When we consider the attitudes I experienced as did Sam, it is clear that we have a very different attitude in this country! For several years there has been an “incentive” from USDA to pay farmers to have a buffer strip between field and waterways. The purpose of the buffer strip is to prevent erosion and filter out much of the fertilizer and chemicals running off of conventional corn and soybean fields so they do not pollute our waterways. What a great idea! Farmers can be paid extra to plant that buffer to pollinator, bird and wildlife habitat! Another great idea! But very few, only the “do the right thing” farmers, are taking advantage of this incentive.
|Portion of our tool room,|
organized with Dutch influence.
But there are some positive examples of attitude in this country as well. Take our neighboring state of Minnesota as an example. They have made it a regulation to put in buffer strips with cash incentives for farmers. Despite the fact that the major farm organization who also sells ag chemicals and has massive lobbyists says, “You cannot tell us how to farm ‘our’ land,” Minnesota seems to have decided it’s “the right thing to do” and made it a law.
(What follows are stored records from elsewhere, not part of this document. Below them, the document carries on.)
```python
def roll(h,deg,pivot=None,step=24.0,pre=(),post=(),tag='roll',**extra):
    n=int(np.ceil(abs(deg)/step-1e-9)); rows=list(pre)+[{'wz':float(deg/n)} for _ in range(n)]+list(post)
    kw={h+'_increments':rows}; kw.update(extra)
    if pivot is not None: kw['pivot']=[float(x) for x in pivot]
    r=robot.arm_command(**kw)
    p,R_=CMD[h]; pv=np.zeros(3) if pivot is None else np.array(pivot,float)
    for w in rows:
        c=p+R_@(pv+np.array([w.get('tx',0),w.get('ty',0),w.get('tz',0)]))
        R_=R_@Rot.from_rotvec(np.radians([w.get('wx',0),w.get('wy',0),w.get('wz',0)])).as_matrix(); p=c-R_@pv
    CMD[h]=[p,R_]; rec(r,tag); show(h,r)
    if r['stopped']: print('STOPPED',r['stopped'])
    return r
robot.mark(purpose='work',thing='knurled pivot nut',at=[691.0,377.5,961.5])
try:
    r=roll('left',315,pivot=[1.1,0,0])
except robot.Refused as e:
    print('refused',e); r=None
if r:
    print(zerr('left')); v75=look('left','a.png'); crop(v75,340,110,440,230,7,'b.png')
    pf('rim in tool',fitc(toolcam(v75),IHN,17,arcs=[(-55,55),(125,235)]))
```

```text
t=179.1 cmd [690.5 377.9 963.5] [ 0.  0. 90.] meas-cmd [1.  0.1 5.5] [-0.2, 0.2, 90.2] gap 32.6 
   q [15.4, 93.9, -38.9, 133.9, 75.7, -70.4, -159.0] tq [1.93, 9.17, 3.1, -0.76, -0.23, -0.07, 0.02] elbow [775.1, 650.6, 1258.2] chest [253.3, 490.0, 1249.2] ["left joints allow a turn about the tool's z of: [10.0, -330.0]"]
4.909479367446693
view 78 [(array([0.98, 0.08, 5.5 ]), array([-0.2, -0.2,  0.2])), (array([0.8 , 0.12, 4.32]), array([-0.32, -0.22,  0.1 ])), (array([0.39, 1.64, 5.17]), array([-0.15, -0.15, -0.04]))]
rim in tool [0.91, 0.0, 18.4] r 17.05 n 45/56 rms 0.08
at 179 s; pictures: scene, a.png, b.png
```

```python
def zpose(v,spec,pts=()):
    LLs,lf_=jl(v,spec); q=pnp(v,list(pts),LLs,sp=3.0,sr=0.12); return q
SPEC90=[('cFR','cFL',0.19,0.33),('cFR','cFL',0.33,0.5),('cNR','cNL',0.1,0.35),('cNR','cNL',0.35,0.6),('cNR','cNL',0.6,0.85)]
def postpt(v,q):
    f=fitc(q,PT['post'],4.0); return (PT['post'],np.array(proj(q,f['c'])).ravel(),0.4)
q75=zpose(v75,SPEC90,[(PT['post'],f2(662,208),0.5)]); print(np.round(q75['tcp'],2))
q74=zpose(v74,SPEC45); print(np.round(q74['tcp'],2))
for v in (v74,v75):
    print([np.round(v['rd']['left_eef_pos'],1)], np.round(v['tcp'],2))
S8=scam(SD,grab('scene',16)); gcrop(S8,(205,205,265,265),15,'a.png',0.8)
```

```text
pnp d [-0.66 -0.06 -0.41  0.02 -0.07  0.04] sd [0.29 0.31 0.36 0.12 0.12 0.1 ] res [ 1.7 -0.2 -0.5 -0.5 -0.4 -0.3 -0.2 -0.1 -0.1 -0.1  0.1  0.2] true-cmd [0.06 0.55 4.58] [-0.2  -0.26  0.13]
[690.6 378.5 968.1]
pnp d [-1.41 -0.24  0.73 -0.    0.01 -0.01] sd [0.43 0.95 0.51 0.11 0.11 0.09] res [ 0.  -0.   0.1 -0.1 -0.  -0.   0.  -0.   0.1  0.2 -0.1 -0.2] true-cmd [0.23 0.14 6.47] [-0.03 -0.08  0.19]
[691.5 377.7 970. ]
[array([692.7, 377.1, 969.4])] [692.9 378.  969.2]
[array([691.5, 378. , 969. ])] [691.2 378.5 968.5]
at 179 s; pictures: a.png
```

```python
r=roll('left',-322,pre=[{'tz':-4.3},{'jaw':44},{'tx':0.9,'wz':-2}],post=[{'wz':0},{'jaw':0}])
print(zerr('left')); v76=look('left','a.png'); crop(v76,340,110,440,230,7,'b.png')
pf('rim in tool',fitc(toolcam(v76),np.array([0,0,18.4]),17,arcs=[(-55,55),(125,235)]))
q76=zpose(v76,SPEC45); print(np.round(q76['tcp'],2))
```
The USDA has a program called SARE (Sustainable Agriculture Research & Education) that is part of the USDA’s National Institute of Food and Agriculture. The purpose of this program is to help advance farming systems that are profitable, environmentally sound and good for communities by providing education grants as well as conducting research and conducting outreach designed to improve agricultural systems. In their recent Summer 2017 newsletter they featured several different grant recipients that have gone on to produce positive results in their community. In one example, a grant was used to help connect Michigan beef producers, local processors, distributors, and retailers in the Traverse City area in order to meet the Traverse city’s goal to source 20% of their food within a 100-mile radius by 2020. As a result of this funding, beef producers have been trained in pasture-based grazing systems for raising beef cattle and they are seeing positive results in both the quality of the products they are producing as well as improving their land and quality of life.”
|Our Red Angus Cattle enjoying time grazing in their paddock!|
The further we go in these discussions, the complexity of our tangled food system and our understanding of it starts to unravel. The individual attitudes of farmers, consumers, politicians, biotech advocates, etc are shaping our food system now and into the future. In my next article, I’d like to explore more of the issues pertaining to this concept of “Feeding the World.” I”ll share some of my own thoughts as well as those posed by Food First, a non-profit organization that researches, defends and develops policy related to food issues including food justice, food sovereignty , and food democracy. In one of their recent newsletters they posed this question: “Can we feed the world without destroying it?” In closing, I continue to encourage you to consider your place in shaping our food system for the future and welcome your thoughts and input into this conversation.